Step 9:  Talk to people who’ve responded (round 2)

Now that you have survey responses, you can reach out directly to 10-20 of the most engaged people who filled out the survey to ask them if they’d hop on a brief follow-up call with you.

This is your second round of customer research calls.

Here you can ask more specific questions, tailored to things they wrote in the survey.  You’re looking for underlying struggles, goals, frustrations, gaps… Anything that might point you toward a specific pain point that you can dial in on solving with your product.

Again — You’re not asking them what they think about your product.  You’re asking them questions that get them talking about (or implying) things they need and want.

Step 10:  Find strangers to talk to

Up until now you’ve talked to and examined data from people who are already in your orbit.  A smart move at this point is to supplement this with data and insights from complete strangers who don’t know you or your product.

There are a few channels I look to here:

  • Twitter search
  • Private forums that I (and my target customers) are members of
  • Private Facebook groups
  • Quora threads

I search these places for key words or phrases that imply someone is asking about something related to the problem(s) my product solves.  Sometimes I search by the brand name of my competitors.

I spend time reading into the questions and responses people are asking.  When I find someone who is expressing frustration with the problem, I send a cold outreach (Tweet, Facebook message, forum DM, etc.), reference their comment, and ask if I can ask a question or two about that.  From there, we either chat via email or direct message, or in some cases I’ll get them to agree to a brief phone chat, if possible.

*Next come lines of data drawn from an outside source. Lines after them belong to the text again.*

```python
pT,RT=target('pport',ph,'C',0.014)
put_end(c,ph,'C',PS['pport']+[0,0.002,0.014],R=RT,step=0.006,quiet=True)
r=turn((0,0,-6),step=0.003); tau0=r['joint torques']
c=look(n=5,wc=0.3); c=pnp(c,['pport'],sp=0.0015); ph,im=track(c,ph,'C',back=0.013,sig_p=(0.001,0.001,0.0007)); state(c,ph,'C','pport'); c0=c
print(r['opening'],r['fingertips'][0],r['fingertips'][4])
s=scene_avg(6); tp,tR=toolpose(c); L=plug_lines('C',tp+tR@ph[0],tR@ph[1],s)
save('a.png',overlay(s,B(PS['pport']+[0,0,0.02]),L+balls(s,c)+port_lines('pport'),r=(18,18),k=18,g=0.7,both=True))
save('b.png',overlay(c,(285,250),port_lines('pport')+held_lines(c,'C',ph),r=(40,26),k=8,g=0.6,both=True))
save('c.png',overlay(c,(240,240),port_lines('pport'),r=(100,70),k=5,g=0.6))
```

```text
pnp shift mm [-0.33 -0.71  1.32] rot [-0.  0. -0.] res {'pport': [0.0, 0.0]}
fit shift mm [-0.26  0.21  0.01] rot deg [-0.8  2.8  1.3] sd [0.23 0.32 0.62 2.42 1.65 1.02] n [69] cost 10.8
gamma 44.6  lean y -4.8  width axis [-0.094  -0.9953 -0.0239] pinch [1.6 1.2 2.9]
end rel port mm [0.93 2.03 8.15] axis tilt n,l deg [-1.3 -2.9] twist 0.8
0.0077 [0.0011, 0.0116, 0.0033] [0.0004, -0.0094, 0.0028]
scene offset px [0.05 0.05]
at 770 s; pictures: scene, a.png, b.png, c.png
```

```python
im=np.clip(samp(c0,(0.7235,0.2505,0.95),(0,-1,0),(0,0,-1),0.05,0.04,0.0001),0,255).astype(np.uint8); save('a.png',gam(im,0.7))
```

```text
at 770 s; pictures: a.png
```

Your response rate will obviously be lower when doing outreach to strangers like this.  But it’s still well worth the effort.  This in itself is a good datapoint to see how “reachable” your target customers are online.

Step 11:  Document what you’ve learned

Throughout this process, I suggest you write down what you learned.

I keep a business journal to jot down this sort of stuff.  I find it helps to get things out of my head and into a note so I can fully process what I learned and draw connections with other data points I’m collecting.

After writing it down, spend another day doing more calls, thinking through it all, then re-read your notes to see if you’ve changed opinions or drawn new conclusions.

Step 12:  Stop & make a decision

This is your most important step.

At a certain point you have to force yourself to STOP.  Give yourself a deadline.  This is the point at which you must decide which direction you’re going to go, one way or the other.

I wish I could tell you that by this point you’ll have absolutely certainty of what the correct path is.

You won’t.

You probably never will.

All you go on is the information you have at hand in this moment.  You have to trust that you’ve done as much as you can do to learn as much as you can from your customer research.  Waiting and delaying will not produce more information at this point.

The best thing you can do is use the info you’ve gathered to inform yourself, so you can make a gut decision.

Then commit to that plan and focus on execution.  A few months from now, if things aren’t going how you’d like, then you’ll end up where you are now, and you can follow this process again.  That’s normal.

That’s how this works.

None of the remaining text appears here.